Ghost Dances
You took the acid too soon. The thought, half chiding and half Emergency Room neon flashing, crawled down the walls of Mark’s brain as he looked out the bus window. Better to just pretend nothing was going on. Yeah, right, a mocking voice echoed from the cranial plains where the first lightning of creation forked from Cerulean Blue voids into ponds of primeval movement. Easy to say if your face wasn’t changing its molecular structure so fast that anyone glancing in your direction would jump up like a character in an animated cartoon, with his hair shooting straight up like a gusher from an oil well and yell, ‘what the hell’s wrong with that guy? Why’s his face flowing like a trout stream? Driver, what kind of bus is this, anyway?’
Finally, Market Street. He stepped into Saturday night like a mariner bracing himself against a gale force wind filled with tiny luminescent green and blue mermaids. You could have waited. You could have taken half. But no, you had to gulp the whole pumpkin seed tablet, you had to be riding on a bus when it began exploding inside your mind.

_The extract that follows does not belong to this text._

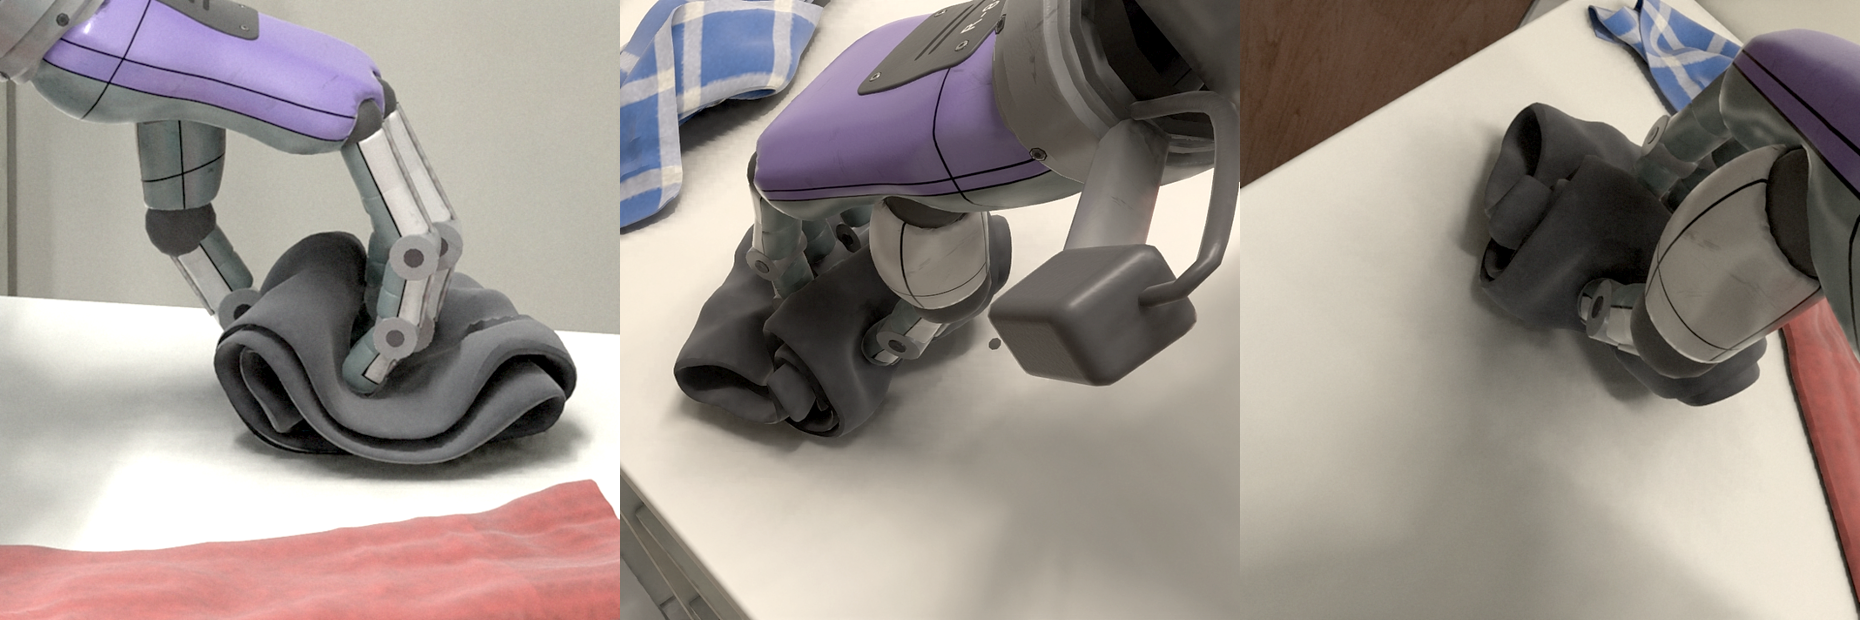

At last, he entered Fillmore West Auditorium, and allowed the molten tendrils of rock and roll to pull him along until he slipped into the comforting, heavily-stoned ambience of the ballroom. The pungent sweetness of hash and grass billowed through the air, clouded and perfumed the spinning diamond geometries of shape and color that charged the air with electricity. On the walls, the familiar kaleidoscope of cellular movement oozed, mixed with random snapshots from the carnival of human history.

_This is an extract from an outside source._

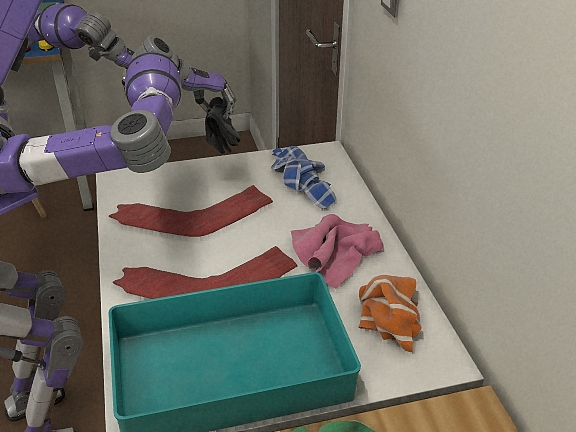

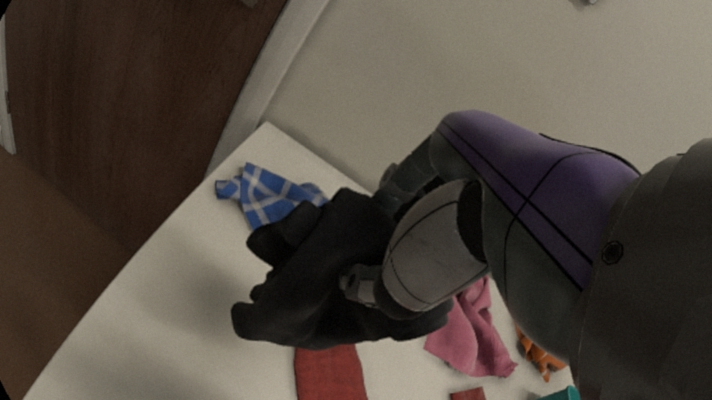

He relaxed, let his individual stoniness flow into the great tribal stoniness. He began to dance, oblivious as Dionysus. Far away, the nagging voices of paranoia and dread were drowning in a tide of illuminated manuscripts. This was not the age of verbalization. Forget plays. Good God, what had he ever been thinking? This was The Play. A thousand Hamlets with happy endings took place in the blink of an eye. Oedipus tried to blind himself again and again, only to have small brightly-colored birds flash from his eyes.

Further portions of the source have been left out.